Brewing beer in the New World was difficult for many years. Grain was raised for bread or animal feed not for beer malt. Hops were rarely grown and expensive to import. Spruce tips quickly became a fair substitute for hops. Molasses offered a sugary alternative to beer malt syrup. Easily fermentable and a cheap by-product of the Caribbean sugar industry, molasses was already a staple of every immigrant’s larder.

Combined, spruce tips and dark molasses produced a simple healthy beverage.

The immigrants took naturally to the new drink; French fur traders, explorers and settlers appear to have been begun brewing spruce beer sometime in the early 1600s.

Irish and Scottish immigrants often toasted a handful of oats or bran on a hot stove then added it to the boiling spruce and molasses for a taste of home. The New England Colonies made thousands of gallons yearly and it became part of the culture, much like rum.

However, spruce beer’s low alcohol content – about five per cent – meant that it was considered a wise alternative to rum. Wives and children were allowed to drink it and even teetotalers enjoyed it. The beer was so popular that recipes for spruce beers are found in many early household books. The Hudson’s Bay Co. instructed staff at its many posts around North America to encourage the men to “partake of the sensible sound drink that never made a drunkard”.

But it was the military that truly spread spruce beer across North Americaas, wherever the military went, spruce beer was made. In 1759, British General Jeffery Amherst ordered that spruce beer be issued to all ranks daily. In the same year, The Daily Order for Highland Regiments in North America stipulated that “Spruce beer is to be brewed for the health and conveniency of the troops which will be served at prime cost. Five quarts of molasses will be put into every barrel of spruce beer. Each gallon will cost nearly three coppers.”

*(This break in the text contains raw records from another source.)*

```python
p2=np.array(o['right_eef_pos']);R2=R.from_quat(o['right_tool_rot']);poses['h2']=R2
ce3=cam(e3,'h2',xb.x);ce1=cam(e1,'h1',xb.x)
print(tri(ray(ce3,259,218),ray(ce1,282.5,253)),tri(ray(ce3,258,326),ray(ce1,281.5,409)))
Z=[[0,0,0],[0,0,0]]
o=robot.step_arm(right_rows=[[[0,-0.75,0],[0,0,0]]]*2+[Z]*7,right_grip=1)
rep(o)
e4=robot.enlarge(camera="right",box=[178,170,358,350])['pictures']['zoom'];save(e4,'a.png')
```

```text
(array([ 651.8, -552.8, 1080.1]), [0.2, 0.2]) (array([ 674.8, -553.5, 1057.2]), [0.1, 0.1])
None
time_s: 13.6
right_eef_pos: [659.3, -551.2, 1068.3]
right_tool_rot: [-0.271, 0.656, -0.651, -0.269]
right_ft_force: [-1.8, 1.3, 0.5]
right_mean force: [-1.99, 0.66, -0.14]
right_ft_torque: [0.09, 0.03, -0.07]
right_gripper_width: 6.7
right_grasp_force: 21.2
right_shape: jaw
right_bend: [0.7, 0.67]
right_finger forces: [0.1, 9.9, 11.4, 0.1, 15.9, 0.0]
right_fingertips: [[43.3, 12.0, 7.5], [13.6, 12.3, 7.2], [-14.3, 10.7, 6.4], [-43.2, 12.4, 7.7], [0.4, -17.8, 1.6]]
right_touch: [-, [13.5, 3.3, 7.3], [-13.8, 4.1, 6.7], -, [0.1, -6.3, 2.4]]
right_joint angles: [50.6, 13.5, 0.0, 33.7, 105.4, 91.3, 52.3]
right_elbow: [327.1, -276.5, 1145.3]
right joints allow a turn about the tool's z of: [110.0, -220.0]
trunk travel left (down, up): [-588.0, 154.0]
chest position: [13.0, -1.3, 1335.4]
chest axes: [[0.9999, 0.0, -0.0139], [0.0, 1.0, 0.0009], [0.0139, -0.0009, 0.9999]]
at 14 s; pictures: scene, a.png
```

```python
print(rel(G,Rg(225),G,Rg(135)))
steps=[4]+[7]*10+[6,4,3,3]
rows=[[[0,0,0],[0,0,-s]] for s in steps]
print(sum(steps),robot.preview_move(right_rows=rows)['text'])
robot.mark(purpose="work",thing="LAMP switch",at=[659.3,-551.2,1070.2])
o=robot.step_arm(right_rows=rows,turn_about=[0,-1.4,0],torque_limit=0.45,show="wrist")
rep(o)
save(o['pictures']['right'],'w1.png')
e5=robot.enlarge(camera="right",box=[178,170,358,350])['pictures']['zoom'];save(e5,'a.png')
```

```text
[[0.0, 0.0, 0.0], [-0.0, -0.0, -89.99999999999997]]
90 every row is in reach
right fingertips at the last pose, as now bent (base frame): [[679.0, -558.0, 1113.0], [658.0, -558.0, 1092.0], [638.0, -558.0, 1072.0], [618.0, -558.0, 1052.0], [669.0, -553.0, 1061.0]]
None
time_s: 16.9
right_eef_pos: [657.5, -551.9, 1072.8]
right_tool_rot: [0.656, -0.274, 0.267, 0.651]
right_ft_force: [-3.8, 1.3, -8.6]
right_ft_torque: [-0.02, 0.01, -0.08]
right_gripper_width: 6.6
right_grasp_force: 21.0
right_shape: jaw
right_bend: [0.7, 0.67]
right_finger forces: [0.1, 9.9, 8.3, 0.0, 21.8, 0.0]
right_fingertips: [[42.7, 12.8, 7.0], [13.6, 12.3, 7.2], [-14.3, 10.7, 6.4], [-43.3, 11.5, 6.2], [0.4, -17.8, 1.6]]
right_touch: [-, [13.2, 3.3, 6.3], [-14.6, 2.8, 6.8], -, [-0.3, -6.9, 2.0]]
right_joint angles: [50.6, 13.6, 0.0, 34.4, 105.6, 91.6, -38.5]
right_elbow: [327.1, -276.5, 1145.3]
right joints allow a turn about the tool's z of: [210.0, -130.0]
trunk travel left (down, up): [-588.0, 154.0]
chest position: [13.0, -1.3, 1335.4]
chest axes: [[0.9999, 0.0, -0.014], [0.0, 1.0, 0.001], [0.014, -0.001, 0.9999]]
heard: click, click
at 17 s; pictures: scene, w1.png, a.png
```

In Atlantic Canada, spruce beer was particularly popular and immigrants brewed it well into the 20th century. Joseph Banks, writing in 1766 about Newfoundland, described spruce beer as “the common liquor of the country” and Patrick Devine noted in 1900 that “Barrels and barrels of spruce beer would be sold out in a single day” in many Newfoundland towns. It was referred to as the “cup that cheers but not inebriates”.

If you’d like to sample an old-fashioned “pint o’ pitch” like early French and Celtic emigrants, try this simple recipe for Spruce Beer:

Ingredients

-A couple of dozen spruce tips, about 10-15 centimeters long. Try to get the year’s fresh growth at the very end of the limb. The black spruce is the preferred species but black and white spruce can be used with equal results
-One liter of molasses
-A ten-liter food grade plastic pail
-Five plastic two-liter pop bottles with caps cleaned and dried
-A packet of baker’s yeast

Instructions

Bring all ten liters of water to a boil and toss in the spruce tips. Let them boil for 40 minutes minimum. With experience, you will know how long to boil the tips to suit your taste – longer boiling times make stronger-tasting beer. Carefully strain the liquid through a clean cloth into your pail, over the molasses, and mix thoroughly. Once the mixture cools to blood temperature, stir in the baker’s yeast. After it starts frothing steadily, cover with another cloth and tie a string around it to keep out the dust. After three-four days, pour the beer through a cloth-covered funnel into the pop bottles and screw the caps on tight. Wait a week before tasting. The flavour is unique: a smoky spruce and quite pleasant.